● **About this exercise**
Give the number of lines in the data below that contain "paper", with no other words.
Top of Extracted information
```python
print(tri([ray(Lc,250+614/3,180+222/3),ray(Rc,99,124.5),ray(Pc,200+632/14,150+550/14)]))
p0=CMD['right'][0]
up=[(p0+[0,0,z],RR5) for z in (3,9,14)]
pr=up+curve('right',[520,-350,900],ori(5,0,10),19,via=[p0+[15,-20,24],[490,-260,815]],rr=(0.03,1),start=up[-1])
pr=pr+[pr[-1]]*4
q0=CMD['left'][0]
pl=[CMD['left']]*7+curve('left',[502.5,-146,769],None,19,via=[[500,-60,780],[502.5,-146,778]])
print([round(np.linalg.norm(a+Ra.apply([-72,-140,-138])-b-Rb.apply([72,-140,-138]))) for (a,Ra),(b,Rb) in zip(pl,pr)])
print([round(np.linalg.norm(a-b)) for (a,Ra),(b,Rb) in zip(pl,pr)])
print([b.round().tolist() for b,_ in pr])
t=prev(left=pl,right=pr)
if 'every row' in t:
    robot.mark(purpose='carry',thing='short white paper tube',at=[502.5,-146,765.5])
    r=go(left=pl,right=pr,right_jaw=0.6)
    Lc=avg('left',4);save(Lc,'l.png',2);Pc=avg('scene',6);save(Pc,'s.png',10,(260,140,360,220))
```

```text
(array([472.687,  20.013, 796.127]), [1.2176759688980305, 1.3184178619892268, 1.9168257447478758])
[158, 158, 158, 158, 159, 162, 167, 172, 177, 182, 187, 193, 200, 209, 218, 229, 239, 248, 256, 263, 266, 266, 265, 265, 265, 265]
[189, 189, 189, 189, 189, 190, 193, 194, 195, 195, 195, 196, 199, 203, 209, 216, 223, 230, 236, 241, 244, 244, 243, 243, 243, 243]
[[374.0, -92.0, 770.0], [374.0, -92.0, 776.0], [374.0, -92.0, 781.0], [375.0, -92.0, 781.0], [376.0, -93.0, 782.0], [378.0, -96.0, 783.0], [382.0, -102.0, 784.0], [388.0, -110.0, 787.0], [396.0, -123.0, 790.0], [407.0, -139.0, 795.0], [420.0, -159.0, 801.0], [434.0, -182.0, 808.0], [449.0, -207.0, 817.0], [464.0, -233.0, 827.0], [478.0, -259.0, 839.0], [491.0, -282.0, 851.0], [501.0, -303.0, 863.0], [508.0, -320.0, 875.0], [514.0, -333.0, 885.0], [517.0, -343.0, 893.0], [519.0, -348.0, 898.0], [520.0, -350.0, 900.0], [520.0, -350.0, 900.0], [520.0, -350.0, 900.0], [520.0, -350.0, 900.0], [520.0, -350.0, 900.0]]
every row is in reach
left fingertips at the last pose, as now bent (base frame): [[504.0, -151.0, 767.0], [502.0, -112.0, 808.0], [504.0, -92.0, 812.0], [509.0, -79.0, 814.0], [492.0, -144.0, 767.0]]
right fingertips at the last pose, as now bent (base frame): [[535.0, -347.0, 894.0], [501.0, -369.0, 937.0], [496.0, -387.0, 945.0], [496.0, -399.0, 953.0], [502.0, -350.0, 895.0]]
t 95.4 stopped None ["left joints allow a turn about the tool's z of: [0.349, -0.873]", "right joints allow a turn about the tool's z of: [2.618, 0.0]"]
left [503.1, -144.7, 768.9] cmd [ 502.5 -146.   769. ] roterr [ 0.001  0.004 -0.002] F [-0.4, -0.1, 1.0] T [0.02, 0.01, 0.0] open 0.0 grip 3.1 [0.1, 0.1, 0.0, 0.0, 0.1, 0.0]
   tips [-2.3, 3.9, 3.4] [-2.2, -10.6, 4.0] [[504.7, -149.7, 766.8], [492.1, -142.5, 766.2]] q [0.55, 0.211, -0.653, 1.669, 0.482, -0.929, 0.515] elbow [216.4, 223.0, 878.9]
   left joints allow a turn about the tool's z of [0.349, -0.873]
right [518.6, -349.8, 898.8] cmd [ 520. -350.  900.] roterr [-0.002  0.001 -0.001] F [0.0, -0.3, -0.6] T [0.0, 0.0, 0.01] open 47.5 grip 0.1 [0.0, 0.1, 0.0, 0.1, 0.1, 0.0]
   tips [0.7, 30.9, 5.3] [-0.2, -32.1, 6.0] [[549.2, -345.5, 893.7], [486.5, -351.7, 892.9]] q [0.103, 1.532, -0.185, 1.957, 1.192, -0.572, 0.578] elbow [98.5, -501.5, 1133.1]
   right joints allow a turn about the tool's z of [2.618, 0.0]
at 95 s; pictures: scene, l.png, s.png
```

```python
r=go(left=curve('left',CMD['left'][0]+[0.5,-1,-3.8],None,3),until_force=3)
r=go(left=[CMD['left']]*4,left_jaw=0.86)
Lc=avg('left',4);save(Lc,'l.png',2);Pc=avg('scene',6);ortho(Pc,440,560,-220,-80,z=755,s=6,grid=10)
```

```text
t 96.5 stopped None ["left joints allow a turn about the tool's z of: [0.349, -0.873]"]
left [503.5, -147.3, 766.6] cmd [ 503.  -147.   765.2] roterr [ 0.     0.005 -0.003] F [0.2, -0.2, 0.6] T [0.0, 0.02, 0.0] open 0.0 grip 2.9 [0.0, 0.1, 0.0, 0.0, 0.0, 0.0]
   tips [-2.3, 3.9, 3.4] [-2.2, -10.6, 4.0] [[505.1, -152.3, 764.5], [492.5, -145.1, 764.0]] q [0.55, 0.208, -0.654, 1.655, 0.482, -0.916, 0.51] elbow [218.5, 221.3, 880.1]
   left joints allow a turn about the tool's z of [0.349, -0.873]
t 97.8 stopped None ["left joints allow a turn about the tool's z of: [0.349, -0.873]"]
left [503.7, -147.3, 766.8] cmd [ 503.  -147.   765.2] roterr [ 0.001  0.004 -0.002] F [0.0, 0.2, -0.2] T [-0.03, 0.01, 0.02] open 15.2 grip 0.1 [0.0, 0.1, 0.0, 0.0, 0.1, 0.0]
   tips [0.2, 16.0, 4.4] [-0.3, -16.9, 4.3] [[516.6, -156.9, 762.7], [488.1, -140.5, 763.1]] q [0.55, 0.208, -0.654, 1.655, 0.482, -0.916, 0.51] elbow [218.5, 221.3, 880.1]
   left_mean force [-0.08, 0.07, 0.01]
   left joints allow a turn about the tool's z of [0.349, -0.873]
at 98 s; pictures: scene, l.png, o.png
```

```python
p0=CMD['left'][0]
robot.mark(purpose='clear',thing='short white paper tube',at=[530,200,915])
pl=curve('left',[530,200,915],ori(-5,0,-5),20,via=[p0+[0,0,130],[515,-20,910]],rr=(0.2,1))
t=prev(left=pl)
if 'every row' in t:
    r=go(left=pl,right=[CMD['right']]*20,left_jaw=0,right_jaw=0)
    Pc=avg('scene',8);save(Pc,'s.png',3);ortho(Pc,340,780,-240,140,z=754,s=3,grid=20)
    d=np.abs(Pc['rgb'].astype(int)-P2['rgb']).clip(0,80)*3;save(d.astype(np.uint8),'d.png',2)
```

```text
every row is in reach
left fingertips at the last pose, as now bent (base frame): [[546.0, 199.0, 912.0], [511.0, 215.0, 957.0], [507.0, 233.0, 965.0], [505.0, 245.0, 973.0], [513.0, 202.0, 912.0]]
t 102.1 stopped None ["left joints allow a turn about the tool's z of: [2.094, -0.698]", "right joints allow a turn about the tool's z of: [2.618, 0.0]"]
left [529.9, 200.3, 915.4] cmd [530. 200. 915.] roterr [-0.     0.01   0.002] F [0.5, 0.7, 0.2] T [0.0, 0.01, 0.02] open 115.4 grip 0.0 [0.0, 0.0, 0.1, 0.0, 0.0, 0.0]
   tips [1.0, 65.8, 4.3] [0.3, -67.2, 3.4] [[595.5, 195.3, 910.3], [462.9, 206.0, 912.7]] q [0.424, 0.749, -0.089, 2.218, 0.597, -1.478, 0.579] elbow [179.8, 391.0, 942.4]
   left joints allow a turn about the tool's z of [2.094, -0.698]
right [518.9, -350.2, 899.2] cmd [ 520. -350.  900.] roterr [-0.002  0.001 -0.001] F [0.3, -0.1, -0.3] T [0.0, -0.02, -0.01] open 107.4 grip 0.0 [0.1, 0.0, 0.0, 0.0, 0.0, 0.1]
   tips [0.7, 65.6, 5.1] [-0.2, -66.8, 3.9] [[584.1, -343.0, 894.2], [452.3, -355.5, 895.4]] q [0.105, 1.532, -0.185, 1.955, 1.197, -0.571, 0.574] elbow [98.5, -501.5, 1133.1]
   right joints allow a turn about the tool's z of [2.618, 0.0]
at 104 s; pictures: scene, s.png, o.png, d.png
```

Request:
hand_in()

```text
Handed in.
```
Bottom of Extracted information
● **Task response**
2